In ELR reporting, the debate over the definition of “questions” (orders) and “answers” (results) is far from over. It has been suggested that LOINC is used for coding laboratory “questions” while SNOMED CT is used for coding the “answers”. [22] Laboratory reports from hospitals in our analysis indicate that LOINC codes are used to code laboratory orders as well as results, illustrating LOINC’s potential to provide codes for “questions” as well as “answers”. On the other hand, there may be unique situations where a SNOMED CT code is required in combination with a LOINC code to fully represent a lab test result. For example, the SNOMED CT system allows coding for certain clinical structures (cervix, urethra), and for certain conditions (e.g., hyperbilirubinemia), that are currently not accounted for in the LOINC system.

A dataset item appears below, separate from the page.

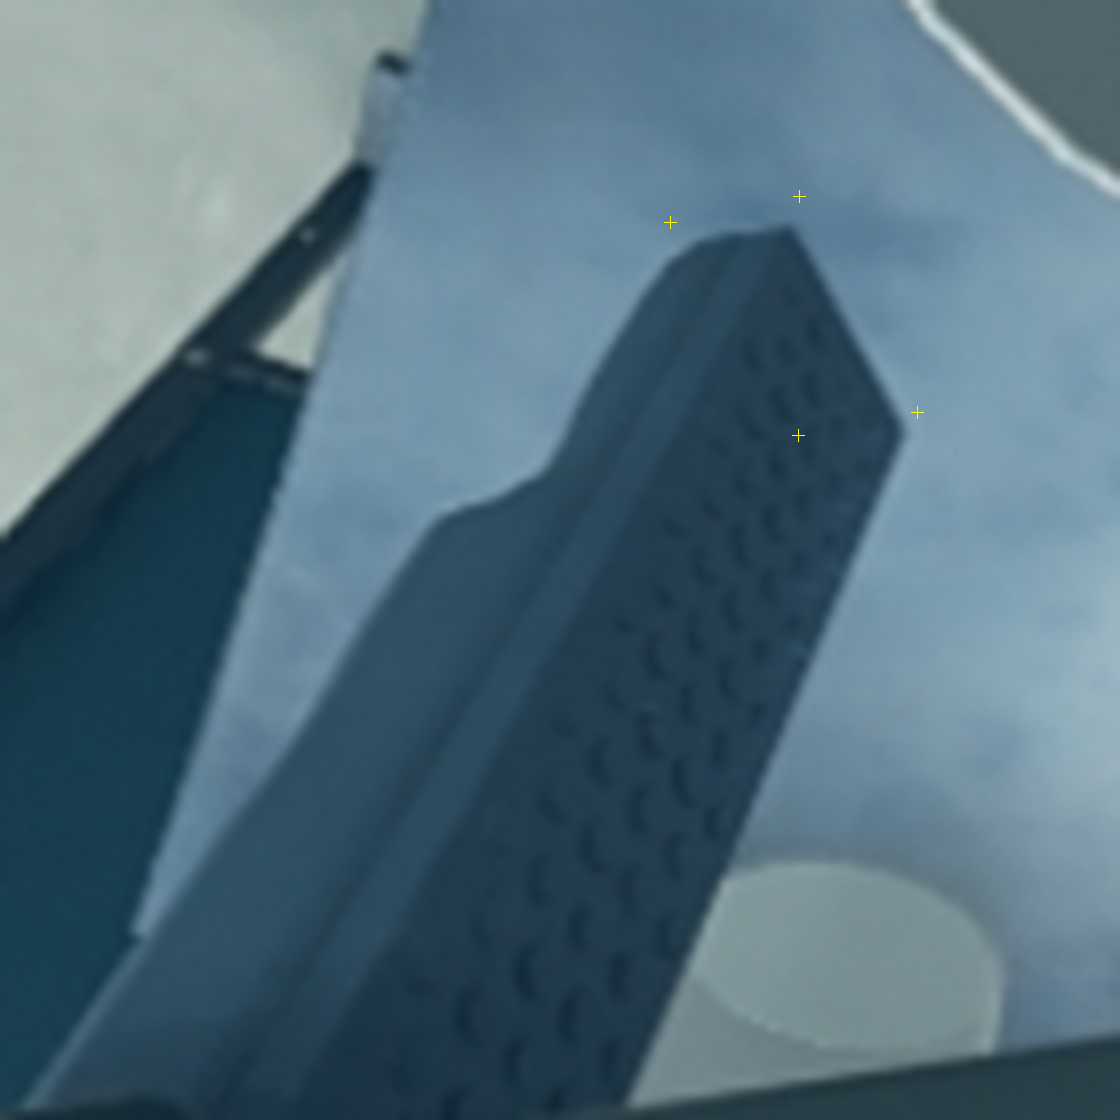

Several earlier reports have suggested different mapping strategies to associate laboratory codes to diseases or health conditions [20,36-41]. Our findings suggest that the BioSense surveillance program might be able to focus on a small subset of LOINC and SNOMED CT codes related to diseases or syndromes of interest, as evidenced by the use of a relatively small number of unique LOINC (n= 1,428) and SNOMED CT (n= 608) codes in the data we analyzed compared to the number of codes available. To determine if laboratory data improves syndromic surveillance performance for enhanced outbreak detection and improved situational awareness, an evaluation of syndromic case definitions that incorporate laboratory test order or result information is required.

Some limitations in interpreting our findings should be noted. Non-federal hospitals who participated in BioSense are not a representative sample of all the U.S. hospitals. Use of the convenience sample of facilities that are able and willing to share electronic laboratory data with CDC may limit the generalizability of our findings. Furthermore, laboratory data in this analysis were primarily collected for infectious disease syndromic surveillance purposes. Therefore our findings may not be representative of the use of LOINC and SNOMED CT codes for ELR for all hospital laboratory testing. Completeness of ELR data in BioSense has not been validated prior to this study, which shows that one-third of electronic laboratory records are missing standardized codes or are coded as HL7 null “OTH” for result information that would be necessary for interpretation for surveillance. We are unable to report specific accuracy metrics such as specificity or sensitivity related to LOINC and SNOMED CT due to lack of a reference “gold standard”.

The current analysis has several important strengths, beginning with computability of the coded laboratory test order and result information in the HL7 messaging format that supports automated categorization for surveillance. Consequently, we were able to merge data files from different hospitals to create one large laboratory data repository and apply standard criteria that could potentially augment information from other surveillance data sources. Laboratory reports in this analysis derived from local hospitals illustrate the potential value of standardizing laboratory data to provide timely information to hospital based infection preventionists and local health departments for situation awareness and early response, as well as contributing to national biosurveillance. Most importantly this study adds value to existing scientific knowledge by describing the use of LOINC and SNOMED CT codes in ELR contributed by select U.S. hospitals as healthcare organizations move towards implementing Meaningful Use and health information exchange [42,43].

We analyzed more than 14 million laboratory reports from non-federal hospital to assess the use of two structured coding systems, SNOMED CT and LOINC. The LOINC system was used more commonly than SNOMED system in the hospitals studied. Missing data and differences in representing laboratory test orders and results may inhibit effective analysis of electronic laboratory data. Increased completeness of coded lab data, data management tools that translate locally coded laboratory test information into LOINC or SNOMED CT codes, and increased participation of hospitals laboratories are needed to fully realize the value of laboratory data in public health practice and syndromic surveillance.